Chapter 29

Chapter

Twenty-Nine

Charlie held perfectly still, afraid that any movement might shatter Simon completely.

The hunter's body pressed against his, skin still damp with sweat, but there was nothing soft about the way Simon gripped him now.

Those fingers dug into Charlie's waist like Simon was trying to anchor himself to something real while his world crumbled.

"Ten years," Simon said against Charlie's shoulder. His voice came out steady, which was somehow worse than if he'd been screaming. "Ten years I spent taking his pills, following his orders, believing I owed him everything."

Charlie's hand moved to Simon's hair, stroking through the dark strands. The gesture felt inadequate against the magnitude of Simon's pain, but Simon didn't pull away.

"Every vampire I killed, I killed for her. To honor her memory. To make sure no other kid lost their mother like I did." A tremor ran through Simon's body. "But Reuben made me lose mine."

The absolute anger bleeding through their bond made Charlie's chest ache. Not his own emotion, but Simon's—raw and sharp enough to cut. But underneath the rage, Charlie felt something else. Grief so profound it threatened to drown them both.

"Simon..."

"Don't." Simon's grip tightened. "Don't try to make this better. Don't tell me we don't know for sure. I know, okay? I just know."

Charlie stayed quiet, just holding him. Letting Simon feel the grief he'd probably never been allowed to process. Fifteen-year-old Simon had been thrown into training, into pain, into becoming someone else's weapon.

Had he ever been allowed to just mourn his mother?

Probably not.

"She used to make terrible pancakes," Simon said suddenly. "Burned them every morning. I'd complain, and she'd laugh and say it built character." His voice cracked. "I haven't thought about that in years."

"Tell me about her."

Simon pulled back slightly, just enough to look at Charlie's face. "Why?"

"Because she deserves to be remembered as more than just your trauma." Charlie's thumb brushed across Simon's cheekbone. "And because you need to remember her as more than that too."

Simon's eyes searched Charlie's face, like he was trying to decide if Charlie meant it. "She worked two jobs," he said finally. "At a diner during the day and at night she was cleaning offices. She was always exhausted but never complained. Said we were a team."
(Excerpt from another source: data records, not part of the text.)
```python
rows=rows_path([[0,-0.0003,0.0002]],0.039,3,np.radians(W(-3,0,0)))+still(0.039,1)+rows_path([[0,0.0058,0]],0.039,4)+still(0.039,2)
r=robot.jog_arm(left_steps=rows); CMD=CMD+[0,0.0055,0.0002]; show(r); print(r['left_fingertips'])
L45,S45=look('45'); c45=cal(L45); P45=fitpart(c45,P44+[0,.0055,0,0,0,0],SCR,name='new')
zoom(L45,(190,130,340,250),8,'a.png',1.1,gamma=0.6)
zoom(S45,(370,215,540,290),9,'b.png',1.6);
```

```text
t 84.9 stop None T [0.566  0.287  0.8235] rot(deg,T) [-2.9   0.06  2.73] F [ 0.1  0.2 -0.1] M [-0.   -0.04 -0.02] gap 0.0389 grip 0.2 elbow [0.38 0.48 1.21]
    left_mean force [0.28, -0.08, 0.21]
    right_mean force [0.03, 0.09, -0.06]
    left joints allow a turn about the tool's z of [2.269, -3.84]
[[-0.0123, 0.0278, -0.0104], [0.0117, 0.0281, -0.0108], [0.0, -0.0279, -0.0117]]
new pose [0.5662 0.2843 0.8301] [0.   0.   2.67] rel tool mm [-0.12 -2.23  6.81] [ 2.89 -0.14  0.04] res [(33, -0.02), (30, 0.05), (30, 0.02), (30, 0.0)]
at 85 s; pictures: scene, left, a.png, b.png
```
Charlie shifted them carefully, so they were lying side by side, still pressed close but able to see each other properly. Simon's hand stayed on his waist, thumb moving in small, unconscious circles.

"She sang in the shower. Badly. Old rock songs from the eighties." A ghost of a smile touched Simon's lips. "The neighbors complained once, and she baked them apology cookies. But she burned those too."

Charlie laughed. "She sounds wonderful."

"She was tough. Had to be, raising me alone. I was an angry kid even before..." Simon trailed off. "Got into trouble at school arguing with my teachers. She'd show up to the principal's office in her diner uniform, grease stains and all, and somehow make them apologize to her."

Charlie could picture it. A woman with Simon's sharp intelligence and stubborn streak, facing down the world for her son.

"The night she died, she made spaghetti." Simon's voice went distant. "We were watching some terrible action movie. She fell asleep on the couch halfway through, the way she always did. I covered her with a blanket and went to my room to do homework."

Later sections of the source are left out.